When I started my professional career as a software developer, I was mostly on small warehousing applications written with _Delphi32_. It had excellent _RAD_ environment, allowing people with next to zero knowledge of the computer science produce semi-robust applications with several mouse clicks. One created a form, placed some controls on it and assigned handlers, writing a little amount of code. The naming was not an issue at all, because _RAD_ produced perfect unique names for everything, including forms, controls and handlers, like `TForm1.Button1.onClick`. Projects were small, sold as-is and this approach worked well.

![Night in Montgat](/img/montgat-hill-night.jpg)

Then I got my first office job. The project was an explosive mixture of server-side `COBOL`, client GUI in `VisualBasic3` and a middleware written in pure `C`. We used _Visual SourceSafe_ as version control and I was happy to mostly avoid both `COBOL` and `VB`, focusing on `C`. _Visual Studio_, providing helpful hints, showing help from _MSDN_ and shining its newly introduced _IntelliSense_ feature was of a great help. It was even more friendly than a famous _Dr. Paperclip_ from _MSOffice_.

Three years later I switched to Java RAD development myself. We were building the tool allowing people to construct their own modelling languages based on [_MOF_](https://www.omg.org/spec/MOF/) and visually build applications, bidirectionally converting diagrams to code back and forth. I was building the GUI part on top of _NetBeans_ (it has been called _Forte_ back then.) Code generation part was on _Haskell_, fwiw.

Then I got into custom search engine developemnt with _C++_, web development with _PHP_, and later _Ruby_. I was diving into learning new languages by installing _IDE_ that literally led my study. _IDE_ was my substitute for guides, documentation, etc. I was navigating through alien code, understanding it and learning from it. I created my own projects using wild guessing based totally on code completion instead of documentation, and I somewhat succeeded in becoming a relatively good software engineer.

In hindsight, I am ready to proclaim: _IDE_ is the enemy of any good developer. It helps invaluable while on learning, but once you feel comfortable with language, _IDE_ hinders your effort. Here is why.

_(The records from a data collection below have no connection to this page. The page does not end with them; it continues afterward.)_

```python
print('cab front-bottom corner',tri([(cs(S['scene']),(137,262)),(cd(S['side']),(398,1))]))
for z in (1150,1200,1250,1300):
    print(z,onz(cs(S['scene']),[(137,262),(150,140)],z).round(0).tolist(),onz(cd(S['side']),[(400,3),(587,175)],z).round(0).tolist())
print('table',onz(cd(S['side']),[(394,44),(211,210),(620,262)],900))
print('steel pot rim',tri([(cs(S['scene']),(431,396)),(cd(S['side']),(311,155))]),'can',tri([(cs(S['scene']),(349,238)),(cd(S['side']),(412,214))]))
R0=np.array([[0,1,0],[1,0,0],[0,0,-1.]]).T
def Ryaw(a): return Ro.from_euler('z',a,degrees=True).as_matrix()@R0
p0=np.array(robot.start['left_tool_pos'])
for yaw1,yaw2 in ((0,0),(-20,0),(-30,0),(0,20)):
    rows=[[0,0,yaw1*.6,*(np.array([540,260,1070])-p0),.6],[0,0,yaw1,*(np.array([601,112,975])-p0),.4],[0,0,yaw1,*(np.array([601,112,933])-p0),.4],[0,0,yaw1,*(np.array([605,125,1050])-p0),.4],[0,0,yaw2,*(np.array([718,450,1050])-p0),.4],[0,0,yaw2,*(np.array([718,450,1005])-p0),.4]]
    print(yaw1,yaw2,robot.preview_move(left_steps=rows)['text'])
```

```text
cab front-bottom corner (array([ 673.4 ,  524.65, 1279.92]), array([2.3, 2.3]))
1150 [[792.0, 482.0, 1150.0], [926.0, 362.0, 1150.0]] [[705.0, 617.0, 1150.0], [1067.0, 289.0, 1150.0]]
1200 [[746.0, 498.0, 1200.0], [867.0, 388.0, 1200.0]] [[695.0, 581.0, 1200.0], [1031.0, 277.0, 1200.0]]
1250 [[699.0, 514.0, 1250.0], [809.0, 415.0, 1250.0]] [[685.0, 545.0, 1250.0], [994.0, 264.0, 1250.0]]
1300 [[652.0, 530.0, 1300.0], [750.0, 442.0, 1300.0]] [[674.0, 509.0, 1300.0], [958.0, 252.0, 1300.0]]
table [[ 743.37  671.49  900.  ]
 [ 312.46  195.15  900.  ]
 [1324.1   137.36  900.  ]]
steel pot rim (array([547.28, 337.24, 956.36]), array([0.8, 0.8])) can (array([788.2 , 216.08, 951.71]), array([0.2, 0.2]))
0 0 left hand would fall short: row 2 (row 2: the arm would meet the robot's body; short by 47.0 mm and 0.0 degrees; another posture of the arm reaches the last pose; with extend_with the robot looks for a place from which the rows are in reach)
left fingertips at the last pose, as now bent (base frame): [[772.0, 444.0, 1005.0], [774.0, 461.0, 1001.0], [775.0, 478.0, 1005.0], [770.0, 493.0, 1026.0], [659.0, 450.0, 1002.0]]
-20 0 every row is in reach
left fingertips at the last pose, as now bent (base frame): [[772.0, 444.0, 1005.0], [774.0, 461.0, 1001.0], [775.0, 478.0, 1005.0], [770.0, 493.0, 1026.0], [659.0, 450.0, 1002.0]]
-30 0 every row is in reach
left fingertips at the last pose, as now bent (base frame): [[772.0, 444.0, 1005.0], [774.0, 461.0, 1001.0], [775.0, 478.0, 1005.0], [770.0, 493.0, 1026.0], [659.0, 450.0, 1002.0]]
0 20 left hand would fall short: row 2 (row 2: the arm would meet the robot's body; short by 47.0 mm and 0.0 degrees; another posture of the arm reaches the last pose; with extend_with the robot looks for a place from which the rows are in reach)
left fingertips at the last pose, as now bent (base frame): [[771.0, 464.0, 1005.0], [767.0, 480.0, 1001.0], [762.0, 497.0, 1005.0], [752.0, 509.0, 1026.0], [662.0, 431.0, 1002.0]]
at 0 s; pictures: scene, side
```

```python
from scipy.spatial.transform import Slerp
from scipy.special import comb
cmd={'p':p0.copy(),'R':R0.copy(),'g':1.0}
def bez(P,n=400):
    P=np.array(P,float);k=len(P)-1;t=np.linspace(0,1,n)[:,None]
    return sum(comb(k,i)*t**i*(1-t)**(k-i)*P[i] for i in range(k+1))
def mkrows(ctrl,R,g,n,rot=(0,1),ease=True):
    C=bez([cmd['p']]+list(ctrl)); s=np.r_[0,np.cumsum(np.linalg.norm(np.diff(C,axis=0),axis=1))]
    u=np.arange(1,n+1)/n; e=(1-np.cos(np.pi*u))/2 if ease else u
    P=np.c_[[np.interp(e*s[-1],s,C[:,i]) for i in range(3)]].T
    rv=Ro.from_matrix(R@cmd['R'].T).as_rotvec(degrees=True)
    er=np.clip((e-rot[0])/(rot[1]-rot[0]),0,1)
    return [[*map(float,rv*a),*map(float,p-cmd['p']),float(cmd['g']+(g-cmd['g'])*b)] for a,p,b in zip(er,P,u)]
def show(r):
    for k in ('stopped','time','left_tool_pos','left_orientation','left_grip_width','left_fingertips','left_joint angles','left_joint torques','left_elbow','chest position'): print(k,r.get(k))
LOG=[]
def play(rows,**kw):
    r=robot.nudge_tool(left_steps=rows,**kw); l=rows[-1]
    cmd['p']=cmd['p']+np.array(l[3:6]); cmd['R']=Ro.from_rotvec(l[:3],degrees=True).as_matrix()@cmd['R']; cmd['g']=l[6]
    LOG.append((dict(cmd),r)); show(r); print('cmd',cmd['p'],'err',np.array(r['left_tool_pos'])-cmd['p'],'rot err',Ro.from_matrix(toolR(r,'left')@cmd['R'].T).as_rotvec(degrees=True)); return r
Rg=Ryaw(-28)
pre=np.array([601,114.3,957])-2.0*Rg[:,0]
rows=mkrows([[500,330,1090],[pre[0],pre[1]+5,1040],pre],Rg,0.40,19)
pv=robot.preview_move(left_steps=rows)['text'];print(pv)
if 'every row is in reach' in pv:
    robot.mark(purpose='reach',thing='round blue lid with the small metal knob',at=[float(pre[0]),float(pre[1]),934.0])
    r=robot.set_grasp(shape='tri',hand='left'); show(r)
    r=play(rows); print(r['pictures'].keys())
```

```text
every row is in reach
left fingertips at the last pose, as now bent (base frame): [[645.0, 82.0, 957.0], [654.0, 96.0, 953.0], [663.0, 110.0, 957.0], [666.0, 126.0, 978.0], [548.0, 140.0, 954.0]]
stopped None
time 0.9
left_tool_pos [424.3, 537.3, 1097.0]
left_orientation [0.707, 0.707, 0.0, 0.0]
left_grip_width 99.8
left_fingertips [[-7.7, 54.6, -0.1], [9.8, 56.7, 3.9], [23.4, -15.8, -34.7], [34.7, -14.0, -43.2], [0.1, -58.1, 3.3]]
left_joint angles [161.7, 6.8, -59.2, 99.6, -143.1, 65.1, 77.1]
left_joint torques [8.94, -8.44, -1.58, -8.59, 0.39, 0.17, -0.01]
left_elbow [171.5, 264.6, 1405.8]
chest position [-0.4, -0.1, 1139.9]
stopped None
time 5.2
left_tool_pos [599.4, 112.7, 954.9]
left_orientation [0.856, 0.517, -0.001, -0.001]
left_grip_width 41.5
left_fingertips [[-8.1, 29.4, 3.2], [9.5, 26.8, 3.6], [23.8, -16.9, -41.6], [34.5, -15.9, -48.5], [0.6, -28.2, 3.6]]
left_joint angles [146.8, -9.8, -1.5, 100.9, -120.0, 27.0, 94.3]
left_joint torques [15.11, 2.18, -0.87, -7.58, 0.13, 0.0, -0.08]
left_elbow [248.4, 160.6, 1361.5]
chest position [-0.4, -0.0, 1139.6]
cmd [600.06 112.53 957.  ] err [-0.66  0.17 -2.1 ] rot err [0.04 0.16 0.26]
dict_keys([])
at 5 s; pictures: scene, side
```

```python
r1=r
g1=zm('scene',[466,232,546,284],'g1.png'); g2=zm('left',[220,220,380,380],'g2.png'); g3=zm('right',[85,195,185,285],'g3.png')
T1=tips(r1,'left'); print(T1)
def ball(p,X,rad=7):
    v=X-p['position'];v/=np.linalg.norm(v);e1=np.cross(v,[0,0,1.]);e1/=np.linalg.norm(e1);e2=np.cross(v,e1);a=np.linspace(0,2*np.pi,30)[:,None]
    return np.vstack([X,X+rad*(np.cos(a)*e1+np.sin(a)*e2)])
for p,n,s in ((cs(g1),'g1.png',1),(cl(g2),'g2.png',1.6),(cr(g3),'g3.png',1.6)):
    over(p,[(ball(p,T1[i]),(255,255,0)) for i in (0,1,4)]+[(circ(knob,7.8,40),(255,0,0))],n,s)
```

### Code Completion and Hints

Using _IDE_ code completion feature is like using subway when navigating through the city. You’ll definitely get to the destination faster compared to walking, but you’ll know nothing about the path. It’s like teleport, the best you might discover about the relative coordinates between two points on the map, would be one of them is northeast of the other. Walking seems harder and slower, but you’ll inevitably know the whole path. When tomorrow you’ll need to go somewhere in between, you’ll know where to be heading and how much time it’ll take approximately. You’ll learn by example and in some time you’ll _know the city_. You’ll be able to guide people through this city. You’ll be able to finger to where this or that building is located. By using metro you’ll be able to nail where all the metro stations are, at best.

Once the whole picture becomes more or less complete, you’ll be able to reason about what is the best approach here and there. It might take only five minutes to walk to the destination, but the professional metro-user would take a round-trip with three transfers because it’s how sparse station set works. The learning curve would be way steeper, but it’s definitely worth it on the long run.

### Code Generation

Well, _IDE_ is great in code generation. Two mouse clicks might produce 100 LoCs in a second. But is it even an advantage unless you get paid for LoCs? I had been always finding myself in a need to genuinely cleanup all the generated mess that requires nearly the same time as typing the proper code from scratch. I type fast, and this is mostly because I type more than click mouse buttons. Otherwise I’d probably fast in button clicking, but this skill is not as useful.

And I spend more time thinking then typing in the first place. Well-thought approach won’t require too much code to type. So yeah, since I refused to use _IDE_, there were several occasions when I wished I had a code generation feature, but I always was able to redesign the architecture to make the code shorter and hence more readable. Would I ever bother about this aspect of architecture if I had a button to generate all that crap? I doubt.

### Refactoring

This is my favorite one. Here is my hot take on the topic.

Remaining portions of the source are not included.